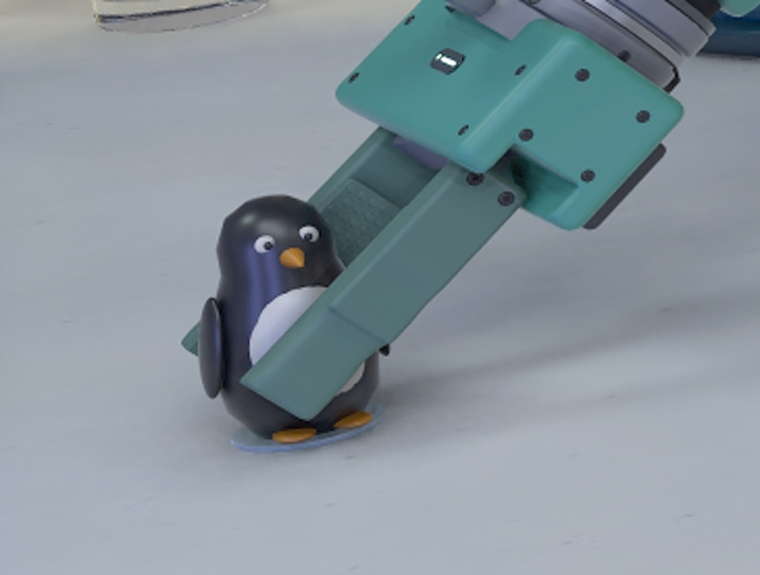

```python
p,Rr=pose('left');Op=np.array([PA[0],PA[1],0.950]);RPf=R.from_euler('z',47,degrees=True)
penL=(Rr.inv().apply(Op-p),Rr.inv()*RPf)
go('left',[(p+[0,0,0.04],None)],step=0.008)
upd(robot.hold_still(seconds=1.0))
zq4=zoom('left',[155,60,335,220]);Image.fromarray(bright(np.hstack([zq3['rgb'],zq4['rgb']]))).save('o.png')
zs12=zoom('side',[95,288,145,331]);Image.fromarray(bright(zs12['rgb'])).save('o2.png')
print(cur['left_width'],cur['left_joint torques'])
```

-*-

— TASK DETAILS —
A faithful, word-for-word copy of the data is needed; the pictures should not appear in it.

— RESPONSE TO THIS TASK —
```python
p,Rr=pose('left');Op=np.array([PA[0],PA[1],0.950]);RPf=R.from_euler('z',47,degrees=True)
penL=(Rr.inv().apply(Op-p),Rr.inv()*RPf)
go('left',[(p+[0,0,0.04],None)],step=0.008)
upd(robot.hold_still(seconds=1.0))
zq4=zoom('left',[155,60,335,220]);Image.fromarray(bright(np.hstack([zq3['rgb'],zq4['rgb']]))).save('o.png')
zs12=zoom('side',[95,288,145,331]);Image.fromarray(bright(zs12['rgb'])).save('o2.png')
print(cur['left_width'],cur['left_joint torques'])
```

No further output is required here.